The adjustment shall be granted only for that part of the increase in excess of 10% of the overall price.
b. Do (extreme) price increases give the customer the right to terminate the agreement? If so, are there any specific rules or regulations to comply with?
According to section 1467 of the Civil Code, a party whose performance has become excessively burdensome due to extraordinary circumstances that were unforeseeable at the time of the conclusion of the contract (similar to hardship doctrine) is entitled to terminate the contract if the other party does not agree to a price increase/reduction.
No specific threshold is envisaged for the applicability of this rule, the court will assess the supervening extraordinary circumstance (such as an extreme increase of the price), its impact on the party’s performance and the fairness of the other party’s proposal to restore the balance.
2. In respect of future B2B agreements:
a. Is it permissible to include an explicit price adjustment clause in the agreement? If so, what price adjustment clauses typically exist in your jurisdiction?
Yes, it is possible to include a price adjustment clause in a B2B agreement. Price increase or decrease clauses are usually related to an increase/decrease in the public index of prices for primary goods or to the costs of raw materials
b. What legal issues need to be considered (if any) to ensure that the price adjustment clause is enforceable? Is there any key legislation or case law that parties should be aware of regarding enforceability of price adjustment clauses in your jurisdiction?
If a price adjustment clause is included in a B2B agreement the text of which is unilaterally prepared by one party (like GTCs), it is advisable that such clause be specifically approved in writing by the other party as its content could be regarded as vexatious by a court (according to relevant case law). In any case, regardless of the form in which the contract is concluded, it is always advisable to make it explicit in the contract that the clause is the result of specific negotiation between the parties to prevent the risk of a dispute in relation to its enforceability.

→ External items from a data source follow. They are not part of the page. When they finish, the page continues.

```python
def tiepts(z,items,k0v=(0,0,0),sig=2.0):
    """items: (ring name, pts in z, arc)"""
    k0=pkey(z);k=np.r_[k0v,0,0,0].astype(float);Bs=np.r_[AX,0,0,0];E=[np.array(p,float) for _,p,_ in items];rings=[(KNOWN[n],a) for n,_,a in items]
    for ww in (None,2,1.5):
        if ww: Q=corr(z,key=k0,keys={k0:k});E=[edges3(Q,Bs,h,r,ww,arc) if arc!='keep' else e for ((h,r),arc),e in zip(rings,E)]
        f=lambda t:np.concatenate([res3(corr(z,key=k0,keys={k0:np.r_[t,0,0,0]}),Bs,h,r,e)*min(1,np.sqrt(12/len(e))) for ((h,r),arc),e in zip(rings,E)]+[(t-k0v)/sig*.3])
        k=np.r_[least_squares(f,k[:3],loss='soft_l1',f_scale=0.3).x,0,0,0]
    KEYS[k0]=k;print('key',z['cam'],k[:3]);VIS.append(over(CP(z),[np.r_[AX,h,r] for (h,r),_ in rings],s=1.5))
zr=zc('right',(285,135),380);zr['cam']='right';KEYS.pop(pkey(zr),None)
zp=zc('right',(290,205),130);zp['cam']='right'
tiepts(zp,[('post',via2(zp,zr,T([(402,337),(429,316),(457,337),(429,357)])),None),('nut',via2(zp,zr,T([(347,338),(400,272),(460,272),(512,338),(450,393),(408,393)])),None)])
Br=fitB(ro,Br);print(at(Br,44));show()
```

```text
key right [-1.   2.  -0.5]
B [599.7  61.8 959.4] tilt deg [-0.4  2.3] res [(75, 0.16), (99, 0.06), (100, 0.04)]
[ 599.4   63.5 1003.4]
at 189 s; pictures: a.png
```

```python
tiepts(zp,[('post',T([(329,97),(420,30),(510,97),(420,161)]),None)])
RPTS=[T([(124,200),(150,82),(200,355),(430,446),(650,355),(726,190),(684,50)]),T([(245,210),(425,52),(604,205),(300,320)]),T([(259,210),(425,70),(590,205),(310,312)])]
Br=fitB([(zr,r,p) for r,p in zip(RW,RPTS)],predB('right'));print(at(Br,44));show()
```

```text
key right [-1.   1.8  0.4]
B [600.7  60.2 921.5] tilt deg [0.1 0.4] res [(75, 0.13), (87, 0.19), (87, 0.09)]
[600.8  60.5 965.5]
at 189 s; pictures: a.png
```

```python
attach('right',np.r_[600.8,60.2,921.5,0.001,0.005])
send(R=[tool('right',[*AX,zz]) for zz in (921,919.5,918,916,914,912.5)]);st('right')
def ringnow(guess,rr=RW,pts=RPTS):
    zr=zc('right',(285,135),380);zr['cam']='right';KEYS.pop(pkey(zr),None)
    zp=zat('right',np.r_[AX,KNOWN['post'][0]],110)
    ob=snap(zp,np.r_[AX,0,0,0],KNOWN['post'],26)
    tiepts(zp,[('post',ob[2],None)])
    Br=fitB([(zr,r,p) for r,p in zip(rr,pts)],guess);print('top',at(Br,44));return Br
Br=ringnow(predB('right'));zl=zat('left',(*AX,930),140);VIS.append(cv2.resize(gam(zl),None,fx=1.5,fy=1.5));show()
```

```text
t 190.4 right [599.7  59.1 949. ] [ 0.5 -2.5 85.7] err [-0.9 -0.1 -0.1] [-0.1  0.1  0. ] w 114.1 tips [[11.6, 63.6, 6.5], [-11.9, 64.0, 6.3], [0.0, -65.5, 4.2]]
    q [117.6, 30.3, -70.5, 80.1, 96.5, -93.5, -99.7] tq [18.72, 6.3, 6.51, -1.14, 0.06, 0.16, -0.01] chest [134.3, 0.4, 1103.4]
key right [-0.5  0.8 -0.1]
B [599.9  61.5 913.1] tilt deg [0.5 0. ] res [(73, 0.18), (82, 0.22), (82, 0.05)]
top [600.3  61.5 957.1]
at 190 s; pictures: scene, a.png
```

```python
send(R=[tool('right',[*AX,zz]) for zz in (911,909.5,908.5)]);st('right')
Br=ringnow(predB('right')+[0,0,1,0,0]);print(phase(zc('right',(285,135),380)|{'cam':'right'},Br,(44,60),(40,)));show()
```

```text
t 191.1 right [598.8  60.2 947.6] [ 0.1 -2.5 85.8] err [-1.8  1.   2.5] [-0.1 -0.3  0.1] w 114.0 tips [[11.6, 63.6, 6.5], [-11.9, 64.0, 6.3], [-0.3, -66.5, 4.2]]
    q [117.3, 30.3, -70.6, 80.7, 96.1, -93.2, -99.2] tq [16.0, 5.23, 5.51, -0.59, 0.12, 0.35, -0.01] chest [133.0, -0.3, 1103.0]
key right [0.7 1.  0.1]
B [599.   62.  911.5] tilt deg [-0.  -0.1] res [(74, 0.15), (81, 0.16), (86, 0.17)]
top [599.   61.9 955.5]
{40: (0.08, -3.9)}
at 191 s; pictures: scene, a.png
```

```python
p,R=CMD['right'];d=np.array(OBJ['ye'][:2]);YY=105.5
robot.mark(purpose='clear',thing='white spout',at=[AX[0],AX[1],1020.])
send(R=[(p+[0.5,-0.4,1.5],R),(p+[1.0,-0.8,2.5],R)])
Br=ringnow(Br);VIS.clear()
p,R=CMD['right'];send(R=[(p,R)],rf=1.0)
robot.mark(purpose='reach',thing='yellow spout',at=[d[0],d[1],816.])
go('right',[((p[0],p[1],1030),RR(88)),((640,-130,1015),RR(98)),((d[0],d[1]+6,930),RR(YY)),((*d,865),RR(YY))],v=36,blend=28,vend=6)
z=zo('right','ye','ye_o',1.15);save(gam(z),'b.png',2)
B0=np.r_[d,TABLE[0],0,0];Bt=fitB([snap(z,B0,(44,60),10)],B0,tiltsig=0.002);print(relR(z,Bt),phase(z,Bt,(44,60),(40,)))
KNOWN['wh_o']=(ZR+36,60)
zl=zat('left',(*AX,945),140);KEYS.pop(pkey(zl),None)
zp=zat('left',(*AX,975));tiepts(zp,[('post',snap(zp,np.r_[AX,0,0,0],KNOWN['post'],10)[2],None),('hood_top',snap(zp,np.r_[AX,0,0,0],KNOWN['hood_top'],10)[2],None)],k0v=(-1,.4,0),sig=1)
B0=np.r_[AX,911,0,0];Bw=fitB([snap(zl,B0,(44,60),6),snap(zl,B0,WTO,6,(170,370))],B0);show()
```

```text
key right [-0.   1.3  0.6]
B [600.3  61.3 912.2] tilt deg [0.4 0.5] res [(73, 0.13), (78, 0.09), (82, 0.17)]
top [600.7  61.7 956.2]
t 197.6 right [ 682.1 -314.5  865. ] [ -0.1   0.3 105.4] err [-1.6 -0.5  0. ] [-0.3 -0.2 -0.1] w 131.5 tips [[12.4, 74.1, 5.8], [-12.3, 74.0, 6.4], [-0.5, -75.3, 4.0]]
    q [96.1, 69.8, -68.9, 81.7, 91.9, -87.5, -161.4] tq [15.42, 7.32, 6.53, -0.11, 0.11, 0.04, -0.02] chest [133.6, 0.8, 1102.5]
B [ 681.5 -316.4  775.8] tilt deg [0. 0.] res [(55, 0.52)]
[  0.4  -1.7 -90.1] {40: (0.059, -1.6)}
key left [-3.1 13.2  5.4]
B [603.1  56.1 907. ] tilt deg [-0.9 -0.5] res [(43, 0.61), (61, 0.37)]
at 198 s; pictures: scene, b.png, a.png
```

In addition to the above, the principle of good faith in the formation and performance of the contract must be taken into account, so that an excessively high threshold for the right to price adjustment in favour of the contractor should never be set because it would be considered contrary to good faith and therefore unenforceable.
c. Are there any other issues that parties should consider when formulating a price adjustment clause (e.g. any sector-specific regulation)?
As mentioned above, in procurement contracts, the right to price adjustment arises from increase or decrease in the cost of materials or labour exceeding 10% of the originally agreed price. Below this threshold, neither party is entitled to claim for price adjustment.
3. Do any additional considerations or rules apply to the inclusion of price adjustment clauses in business-to-consumer (B2C) agreements?
Clauses allowing the professional to increase the price of goods/services without giving the consumer the right to withdraw from the contract is considered as vexatious if the increase results in a final price which is excessively high compared to the original price.
That said, if this clause has been individually negotiated with the consumer, it cannot be regarded as vexatious.
According to Italian law, vexatious clauses are null and void without affecting the rest of the contract.